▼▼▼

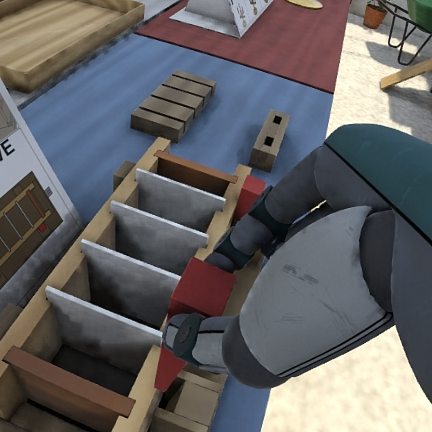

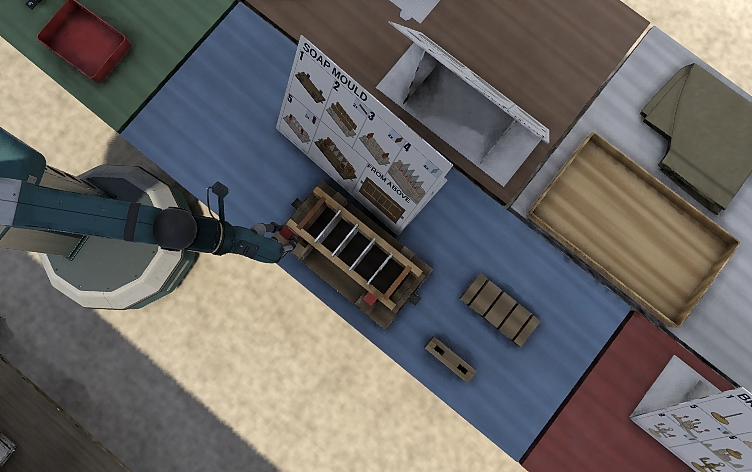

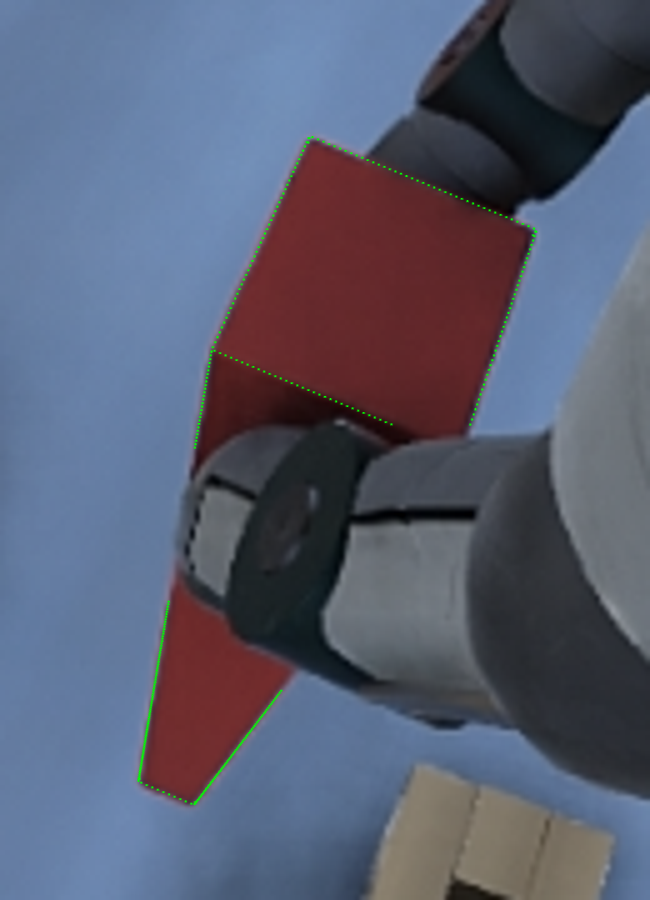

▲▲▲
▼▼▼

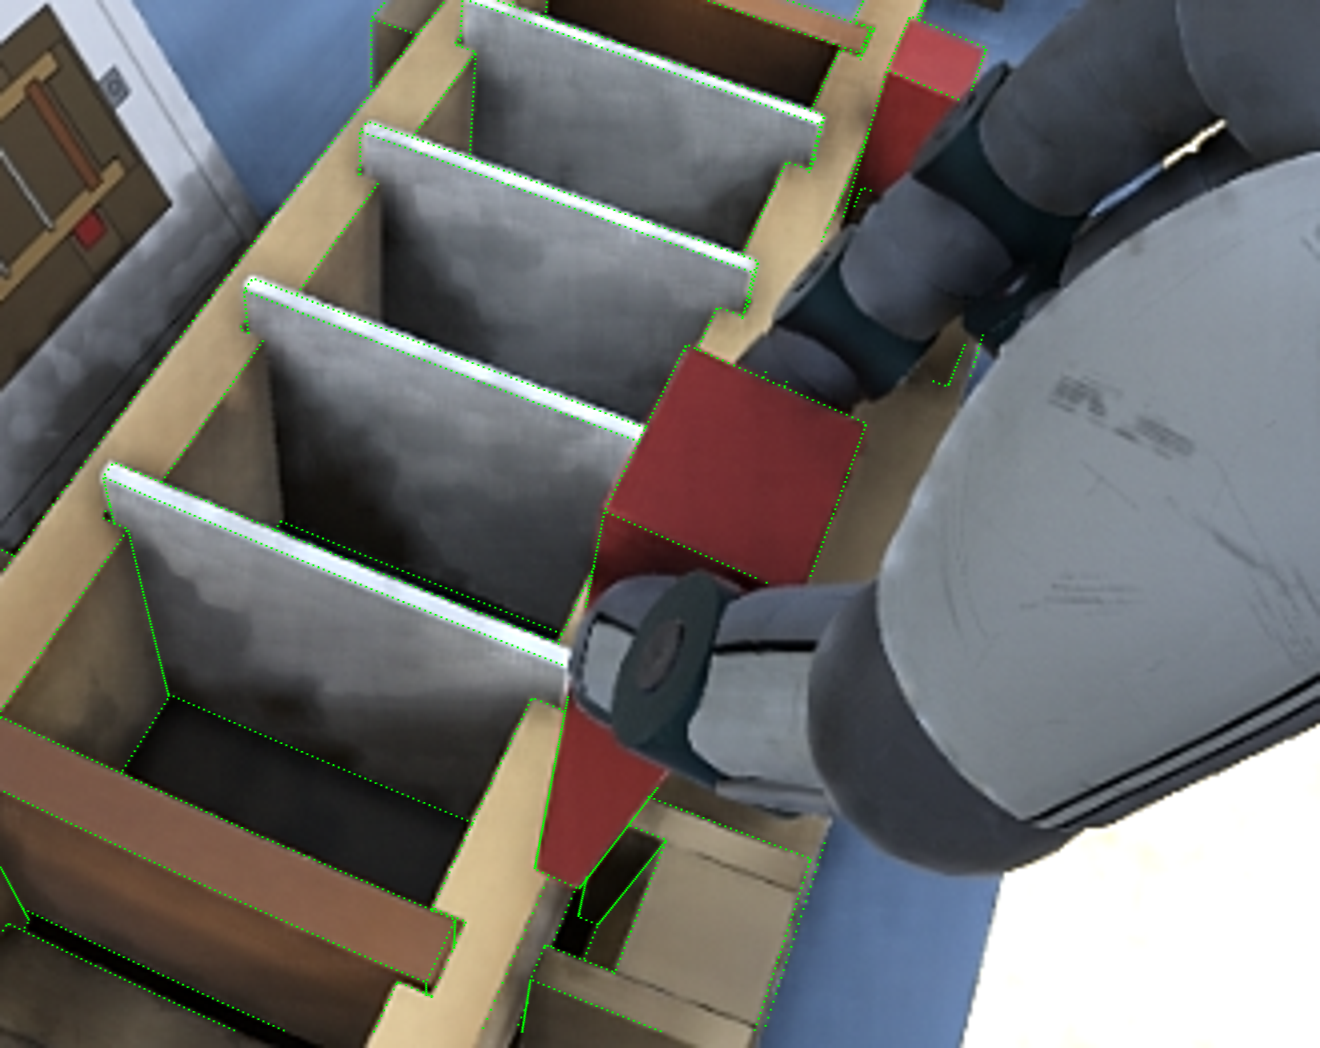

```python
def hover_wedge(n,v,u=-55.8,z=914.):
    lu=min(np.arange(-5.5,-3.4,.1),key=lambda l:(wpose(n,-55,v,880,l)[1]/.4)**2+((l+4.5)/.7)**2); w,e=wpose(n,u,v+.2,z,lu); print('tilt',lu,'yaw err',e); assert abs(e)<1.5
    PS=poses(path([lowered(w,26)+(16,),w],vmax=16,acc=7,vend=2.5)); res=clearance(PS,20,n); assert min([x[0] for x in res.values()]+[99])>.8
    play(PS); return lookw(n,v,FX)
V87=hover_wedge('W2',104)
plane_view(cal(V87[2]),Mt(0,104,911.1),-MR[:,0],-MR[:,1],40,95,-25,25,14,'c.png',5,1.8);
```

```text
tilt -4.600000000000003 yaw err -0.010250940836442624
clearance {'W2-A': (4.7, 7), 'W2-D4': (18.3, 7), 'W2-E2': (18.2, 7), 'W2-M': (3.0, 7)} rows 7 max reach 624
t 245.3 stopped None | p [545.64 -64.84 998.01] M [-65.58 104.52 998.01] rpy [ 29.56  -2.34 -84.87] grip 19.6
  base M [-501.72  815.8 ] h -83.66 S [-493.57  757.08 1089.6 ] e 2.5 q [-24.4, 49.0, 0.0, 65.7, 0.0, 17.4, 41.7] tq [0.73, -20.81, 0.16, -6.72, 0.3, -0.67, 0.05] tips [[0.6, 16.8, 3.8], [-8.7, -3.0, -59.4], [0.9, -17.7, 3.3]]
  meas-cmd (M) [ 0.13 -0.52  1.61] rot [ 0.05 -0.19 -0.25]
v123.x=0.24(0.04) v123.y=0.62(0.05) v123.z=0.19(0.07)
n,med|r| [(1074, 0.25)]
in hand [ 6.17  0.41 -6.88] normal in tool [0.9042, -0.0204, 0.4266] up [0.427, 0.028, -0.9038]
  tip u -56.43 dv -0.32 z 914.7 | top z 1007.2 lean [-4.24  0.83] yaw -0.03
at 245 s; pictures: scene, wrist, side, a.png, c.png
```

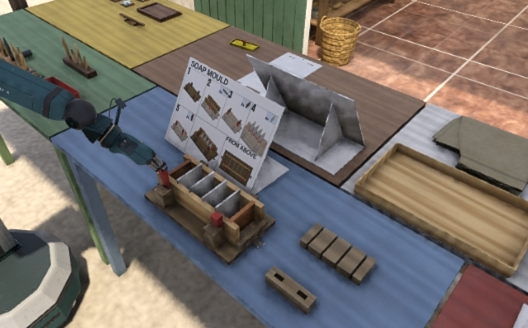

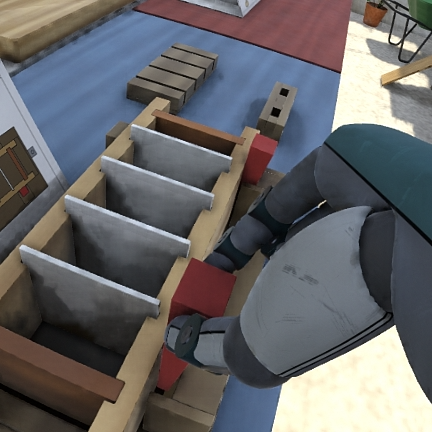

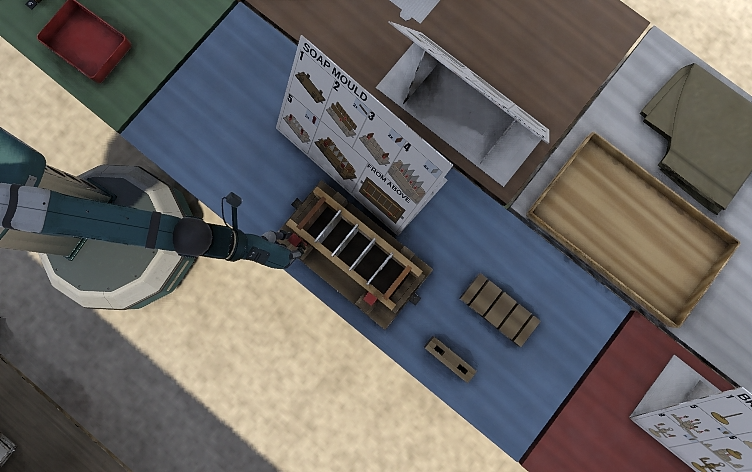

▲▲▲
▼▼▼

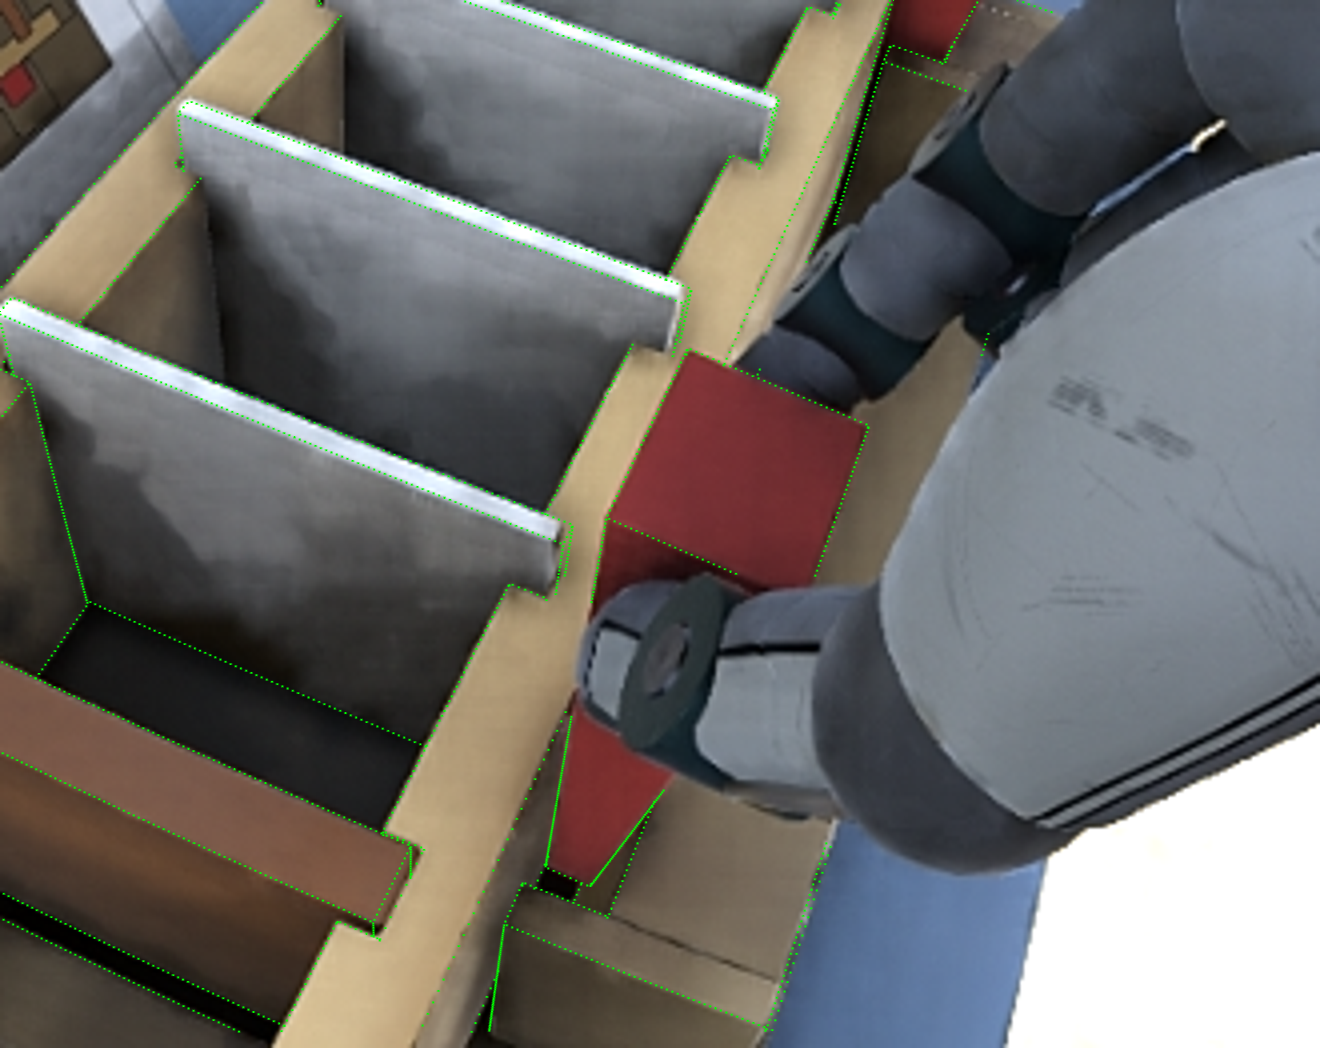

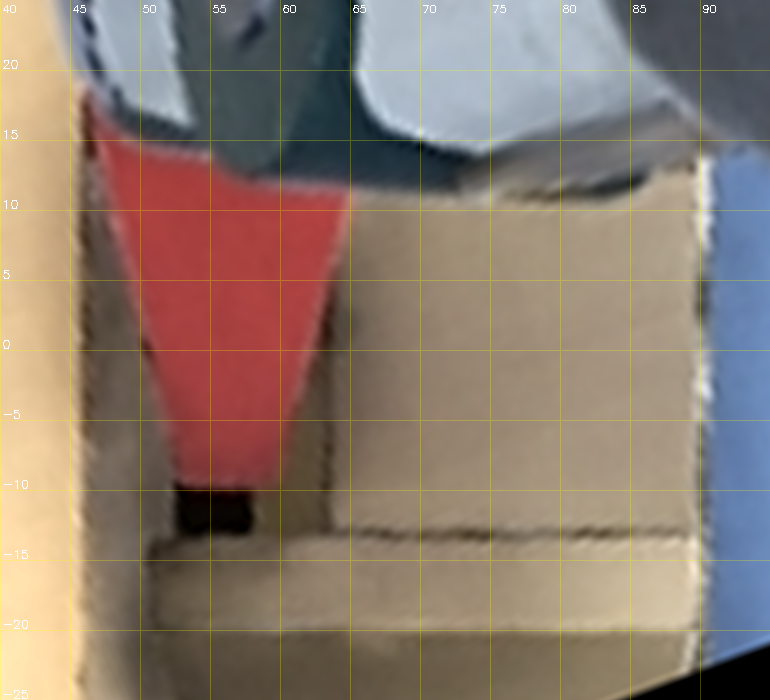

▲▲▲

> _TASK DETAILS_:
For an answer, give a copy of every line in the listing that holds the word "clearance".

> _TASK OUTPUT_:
    PS=poses(path([lowered(w,26)+(16,),w],vmax=16,acc=7,vend=2.5)); res=clearance(PS,20,n); assert min([x[0] for x in res.values()]+[99])>.8
clearance {'W2-A': (4.7, 7), 'W2-D4': (18.3, 7), 'W2-E2': (18.2, 7), 'W2-M': (3.0, 7)} rows 7 max reach 624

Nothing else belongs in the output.